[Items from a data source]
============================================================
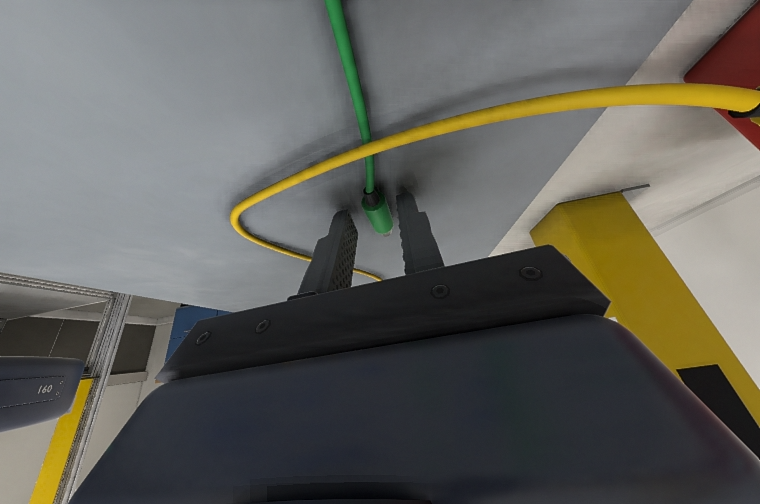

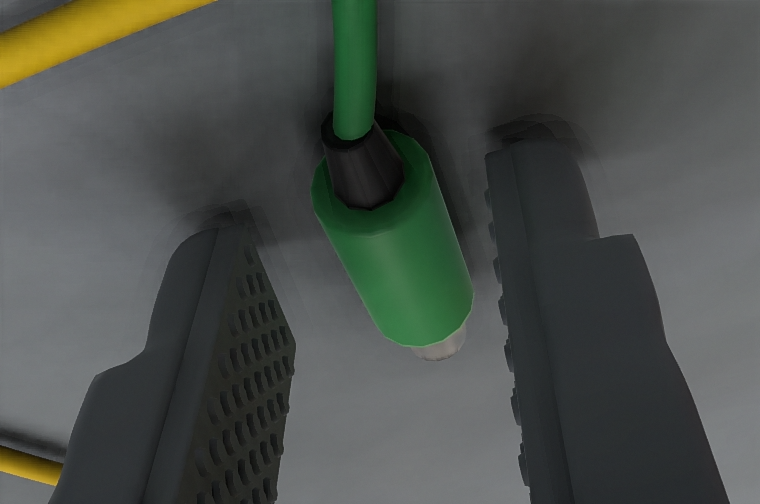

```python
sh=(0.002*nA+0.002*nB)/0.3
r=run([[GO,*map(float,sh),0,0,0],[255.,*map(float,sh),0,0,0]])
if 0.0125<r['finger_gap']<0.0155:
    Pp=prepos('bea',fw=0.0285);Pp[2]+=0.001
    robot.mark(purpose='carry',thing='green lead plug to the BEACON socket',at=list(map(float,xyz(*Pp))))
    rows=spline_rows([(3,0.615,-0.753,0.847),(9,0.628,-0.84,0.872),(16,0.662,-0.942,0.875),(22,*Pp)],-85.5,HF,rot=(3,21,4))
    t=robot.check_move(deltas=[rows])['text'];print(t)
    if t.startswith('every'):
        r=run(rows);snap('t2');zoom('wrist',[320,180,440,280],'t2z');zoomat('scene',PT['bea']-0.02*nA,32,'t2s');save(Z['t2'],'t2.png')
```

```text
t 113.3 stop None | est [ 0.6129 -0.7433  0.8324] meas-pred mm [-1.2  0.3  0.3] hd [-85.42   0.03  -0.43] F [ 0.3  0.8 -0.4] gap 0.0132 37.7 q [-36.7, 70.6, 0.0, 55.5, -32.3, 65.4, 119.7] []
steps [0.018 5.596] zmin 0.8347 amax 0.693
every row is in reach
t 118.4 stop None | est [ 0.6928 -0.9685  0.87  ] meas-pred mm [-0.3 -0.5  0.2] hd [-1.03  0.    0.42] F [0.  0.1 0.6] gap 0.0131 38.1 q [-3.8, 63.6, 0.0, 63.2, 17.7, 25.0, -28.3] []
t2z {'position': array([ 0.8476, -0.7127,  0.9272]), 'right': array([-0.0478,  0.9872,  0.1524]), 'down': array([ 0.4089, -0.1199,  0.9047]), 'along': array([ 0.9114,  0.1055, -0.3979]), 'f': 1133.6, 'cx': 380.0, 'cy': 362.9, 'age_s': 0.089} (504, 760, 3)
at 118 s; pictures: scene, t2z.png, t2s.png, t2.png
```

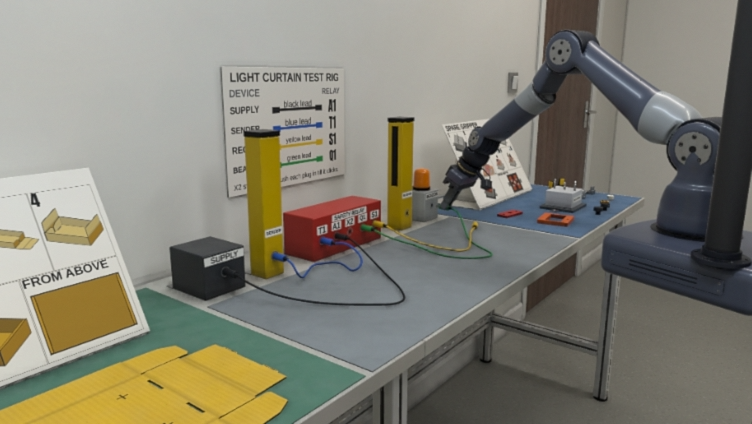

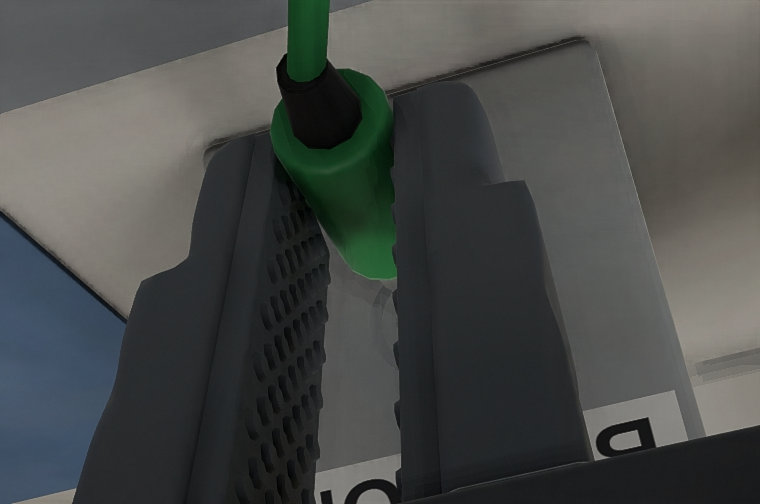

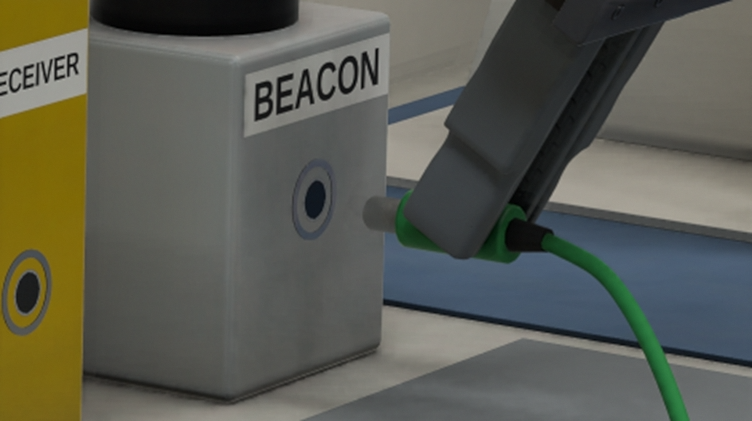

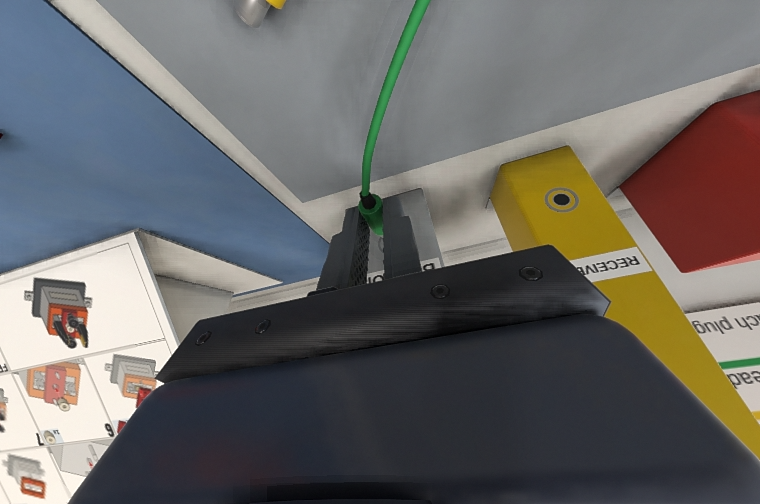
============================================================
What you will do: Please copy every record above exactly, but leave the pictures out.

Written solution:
```python
sh=(0.002*nA+0.002*nB)/0.3
r=run([[GO,*map(float,sh),0,0,0],[255.,*map(float,sh),0,0,0]])
if 0.0125<r['finger_gap']<0.0155:
    Pp=prepos('bea',fw=0.0285);Pp[2]+=0.001
    robot.mark(purpose='carry',thing='green lead plug to the BEACON socket',at=list(map(float,xyz(*Pp))))
    rows=spline_rows([(3,0.615,-0.753,0.847),(9,0.628,-0.84,0.872),(16,0.662,-0.942,0.875),(22,*Pp)],-85.5,HF,rot=(3,21,4))
    t=robot.check_move(deltas=[rows])['text'];print(t)
    if t.startswith('every'):
        r=run(rows);snap('t2');zoom('wrist',[320,180,440,280],'t2z');zoomat('scene',PT['bea']-0.02*nA,32,'t2s');save(Z['t2'],'t2.png')
```

```text
t 113.3 stop None | est [ 0.6129 -0.7433  0.8324] meas-pred mm [-1.2  0.3  0.3] hd [-85.42   0.03  -0.43] F [ 0.3  0.8 -0.4] gap 0.0132 37.7 q [-36.7, 70.6, 0.0, 55.5, -32.3, 65.4, 119.7] []
steps [0.018 5.596] zmin 0.8347 amax 0.693
every row is in reach
t 118.4 stop None | est [ 0.6928 -0.9685  0.87  ] meas-pred mm [-0.3 -0.5  0.2] hd [-1.03  0.    0.42] F [0.  0.1 0.6] gap 0.0131 38.1 q [-3.8, 63.6, 0.0, 63.2, 17.7, 25.0, -28.3] []
t2z {'position': array([ 0.8476, -0.7127,  0.9272]), 'right': array([-0.0478,  0.9872,  0.1524]), 'down': array([ 0.4089, -0.1199,  0.9047]), 'along': array([ 0.9114,  0.1055, -0.3979]), 'f': 1133.6, 'cx': 380.0, 'cy': 362.9, 'age_s': 0.089} (504, 760, 3)
at 118 s; pictures: scene, t2z.png, t2s.png, t2.png
```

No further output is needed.